Awarding of 2023 Rugby World Cup to France part of Laporte investigation

French rugby chief held for questioned by French financial police

French Rugby Federation  president Bernard Laporte and vice-president Serge Simon. Photograph: Sylvain Thomas/AFP via Getty Images

French Rugby Federation president Bernard Laporte and vice-president Serge Simon. Photograph: Sylvain Thomas/AFP via Getty Images

 

France’s successful bid for the 2023 Rugby World Cup, beating off competition from Ireland and South Africa, is understood to be part of the investigation by French financial police which led to the FFR president Bernard Laporte being called into their Parisian offices for questioning earlier on Tuesday.
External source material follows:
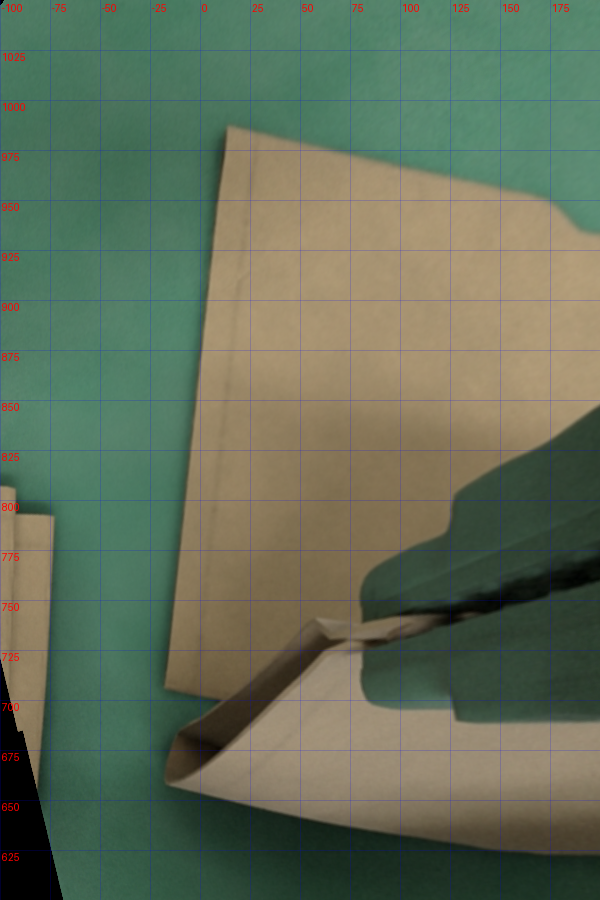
In a development that has sent shockwaves through the global game and French rugby especially, Laporte is under investigation for his links with the Altrad group, whose boss, Mohed Altrad, was also called in for questioning, along with Claude Atcher, who led the bid for the 2023 World Cup, and two senior officials of the federation, vice-president Serge Simon and Nicolas Hourquet, the FFR’s head of international relations.  
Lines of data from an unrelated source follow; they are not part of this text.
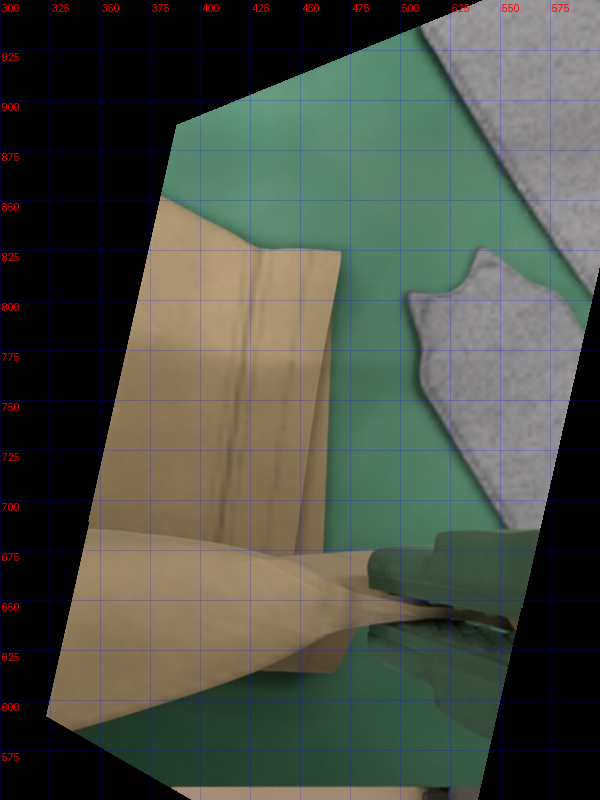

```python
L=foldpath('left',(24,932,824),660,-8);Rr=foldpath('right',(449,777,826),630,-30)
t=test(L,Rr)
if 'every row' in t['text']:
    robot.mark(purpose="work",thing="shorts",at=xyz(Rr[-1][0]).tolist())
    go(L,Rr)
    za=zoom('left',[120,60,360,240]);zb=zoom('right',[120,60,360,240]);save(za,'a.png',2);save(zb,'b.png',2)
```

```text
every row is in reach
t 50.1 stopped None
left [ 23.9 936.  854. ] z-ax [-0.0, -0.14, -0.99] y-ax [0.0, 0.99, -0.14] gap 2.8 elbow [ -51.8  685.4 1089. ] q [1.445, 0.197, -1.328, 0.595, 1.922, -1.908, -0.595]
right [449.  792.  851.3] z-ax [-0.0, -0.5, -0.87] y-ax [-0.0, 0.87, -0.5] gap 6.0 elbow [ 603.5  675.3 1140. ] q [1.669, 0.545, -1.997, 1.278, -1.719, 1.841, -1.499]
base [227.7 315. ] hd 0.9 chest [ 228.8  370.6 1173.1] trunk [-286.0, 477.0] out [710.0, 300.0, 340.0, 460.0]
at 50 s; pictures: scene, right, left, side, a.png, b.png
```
All five presented themselves to the offices of the Brigade for the Repression of Economic Delinquency (BRDE) to which the all-powerful National Financial Prosecutor’s Office (PNF) entrusted the investigation in 2017. They were all detained overnight, so far without charge.

This emanated from suspicions that Laporte had intervened in favour of Montpellier Hérault Rugby with the FFR’s appeal committee to reduce sanctions against the club in June 2017. Altrad is both president of Montpellier and the main jersey sponsor of the French national team.

The club were sanctioned with a fine of €70,000 and ordered to play one match behind closed doors after supporters waved banners hostile to the Ligue Nationale de Rugby.

The ministry of sports established that the decisions of the LNR commission were “modified” between June 29th and 30th 2017, to a fine of €20,000 and a deferral of the match behind closed doors.

Three months earlier, the Altrad group, which specialises in building materials, had become the primary sponsor of the French jersey, before subsequently supporting the French candidacy, ultimately victorious, to host 2023 World Cup.

Laporte did later admit to telephoning the chairman of the disciplinary commission, Jean-Daniel Simonet, but maintained he had simply wished to “give him a political light” on the tensions in rugby.

In May 2019, during Laporte’s unsuccesful defamation lawsuit against the newspaper L’Equipe, lawyer Philippe Peyramaure, one of the three members of the disciplinary committee who sanctioned Montpellier, revealed that Simonet had called him on the morning of June 30th to tell him about the phone call from a “not happy” Laporte.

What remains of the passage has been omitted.